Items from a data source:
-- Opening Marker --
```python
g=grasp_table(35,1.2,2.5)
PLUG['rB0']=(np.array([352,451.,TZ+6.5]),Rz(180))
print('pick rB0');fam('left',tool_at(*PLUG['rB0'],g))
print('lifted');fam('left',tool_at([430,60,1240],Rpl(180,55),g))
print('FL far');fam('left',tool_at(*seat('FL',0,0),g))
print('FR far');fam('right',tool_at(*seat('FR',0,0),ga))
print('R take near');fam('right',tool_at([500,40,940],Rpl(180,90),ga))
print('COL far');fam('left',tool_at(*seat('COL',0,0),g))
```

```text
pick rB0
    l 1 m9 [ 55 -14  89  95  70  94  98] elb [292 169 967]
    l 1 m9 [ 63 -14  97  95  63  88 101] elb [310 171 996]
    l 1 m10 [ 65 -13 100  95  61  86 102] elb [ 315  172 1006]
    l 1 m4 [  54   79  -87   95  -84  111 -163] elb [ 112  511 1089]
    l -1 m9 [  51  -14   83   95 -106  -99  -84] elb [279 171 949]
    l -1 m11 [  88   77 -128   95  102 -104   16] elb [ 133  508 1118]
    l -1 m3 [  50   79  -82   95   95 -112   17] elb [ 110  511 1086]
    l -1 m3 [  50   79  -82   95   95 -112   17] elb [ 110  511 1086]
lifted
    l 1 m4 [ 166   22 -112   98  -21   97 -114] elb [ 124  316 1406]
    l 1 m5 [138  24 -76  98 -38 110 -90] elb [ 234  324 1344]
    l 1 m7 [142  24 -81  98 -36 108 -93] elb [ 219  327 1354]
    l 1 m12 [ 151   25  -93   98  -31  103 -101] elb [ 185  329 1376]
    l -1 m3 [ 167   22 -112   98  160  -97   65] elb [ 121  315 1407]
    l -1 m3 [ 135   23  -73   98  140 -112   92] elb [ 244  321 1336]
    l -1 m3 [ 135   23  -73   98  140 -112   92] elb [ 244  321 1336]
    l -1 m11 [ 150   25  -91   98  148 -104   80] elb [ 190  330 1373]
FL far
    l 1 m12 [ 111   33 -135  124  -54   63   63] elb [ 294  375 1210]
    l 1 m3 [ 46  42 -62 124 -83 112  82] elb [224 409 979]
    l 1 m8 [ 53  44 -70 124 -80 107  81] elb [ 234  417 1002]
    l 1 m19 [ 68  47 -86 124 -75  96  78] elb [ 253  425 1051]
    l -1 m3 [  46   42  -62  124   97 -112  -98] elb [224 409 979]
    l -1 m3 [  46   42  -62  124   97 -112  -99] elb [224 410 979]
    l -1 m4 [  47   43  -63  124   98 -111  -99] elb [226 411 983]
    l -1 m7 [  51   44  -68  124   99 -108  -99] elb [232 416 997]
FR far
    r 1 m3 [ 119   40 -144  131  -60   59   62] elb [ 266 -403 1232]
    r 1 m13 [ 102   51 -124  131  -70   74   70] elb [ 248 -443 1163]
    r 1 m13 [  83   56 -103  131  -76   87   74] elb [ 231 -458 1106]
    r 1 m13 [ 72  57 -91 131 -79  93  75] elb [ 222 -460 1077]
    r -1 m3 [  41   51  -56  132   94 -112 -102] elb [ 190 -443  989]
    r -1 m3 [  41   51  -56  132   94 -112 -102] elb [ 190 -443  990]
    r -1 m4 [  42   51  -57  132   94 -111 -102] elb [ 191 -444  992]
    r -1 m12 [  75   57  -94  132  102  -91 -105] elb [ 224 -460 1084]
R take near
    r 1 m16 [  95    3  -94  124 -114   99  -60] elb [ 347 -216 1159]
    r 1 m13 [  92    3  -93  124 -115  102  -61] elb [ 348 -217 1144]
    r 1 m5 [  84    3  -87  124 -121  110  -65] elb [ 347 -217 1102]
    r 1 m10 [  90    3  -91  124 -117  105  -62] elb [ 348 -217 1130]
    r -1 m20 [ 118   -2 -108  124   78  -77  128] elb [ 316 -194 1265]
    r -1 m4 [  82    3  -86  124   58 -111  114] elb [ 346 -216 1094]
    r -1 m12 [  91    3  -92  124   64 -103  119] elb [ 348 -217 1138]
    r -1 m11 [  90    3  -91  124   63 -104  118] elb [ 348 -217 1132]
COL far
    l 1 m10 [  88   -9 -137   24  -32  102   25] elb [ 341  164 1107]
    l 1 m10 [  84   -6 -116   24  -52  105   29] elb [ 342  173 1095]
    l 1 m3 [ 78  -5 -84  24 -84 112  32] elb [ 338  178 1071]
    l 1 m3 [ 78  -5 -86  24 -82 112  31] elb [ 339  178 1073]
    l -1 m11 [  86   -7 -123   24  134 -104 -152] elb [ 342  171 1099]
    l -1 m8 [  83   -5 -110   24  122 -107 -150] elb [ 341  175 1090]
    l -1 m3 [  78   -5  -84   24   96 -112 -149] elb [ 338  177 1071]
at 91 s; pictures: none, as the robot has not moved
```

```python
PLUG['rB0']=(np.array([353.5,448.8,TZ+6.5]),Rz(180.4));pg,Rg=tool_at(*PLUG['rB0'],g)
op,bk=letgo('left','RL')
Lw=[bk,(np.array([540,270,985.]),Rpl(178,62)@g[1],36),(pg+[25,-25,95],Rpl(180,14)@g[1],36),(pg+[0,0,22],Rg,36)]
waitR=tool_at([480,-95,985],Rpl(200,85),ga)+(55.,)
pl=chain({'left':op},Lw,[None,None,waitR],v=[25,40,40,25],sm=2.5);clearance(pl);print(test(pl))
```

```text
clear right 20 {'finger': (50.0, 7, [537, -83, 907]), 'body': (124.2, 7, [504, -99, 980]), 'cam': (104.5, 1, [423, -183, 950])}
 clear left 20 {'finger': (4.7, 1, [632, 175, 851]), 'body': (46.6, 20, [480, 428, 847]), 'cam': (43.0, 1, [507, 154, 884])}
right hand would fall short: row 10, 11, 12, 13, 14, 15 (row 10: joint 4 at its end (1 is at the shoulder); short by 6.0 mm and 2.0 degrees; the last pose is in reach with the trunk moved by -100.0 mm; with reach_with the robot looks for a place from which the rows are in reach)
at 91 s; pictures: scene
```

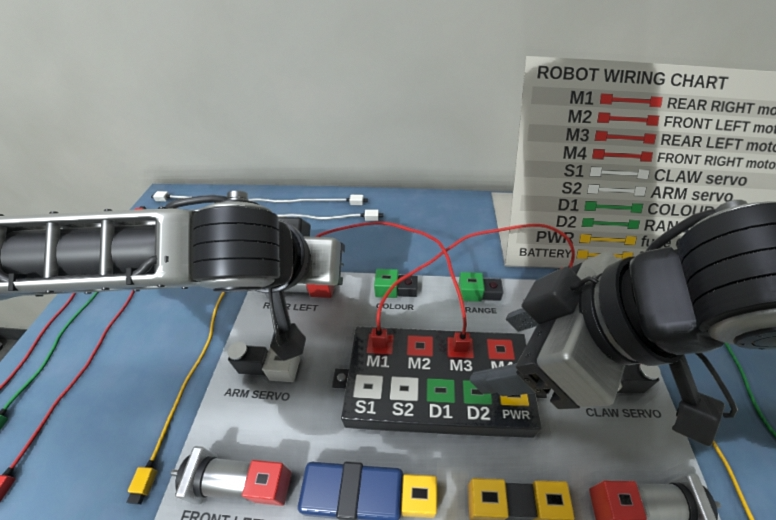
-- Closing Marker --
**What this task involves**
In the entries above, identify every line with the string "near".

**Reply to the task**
print('R take near');fam('right',tool_at([500,40,940],Rpl(180,90),ga))
R take near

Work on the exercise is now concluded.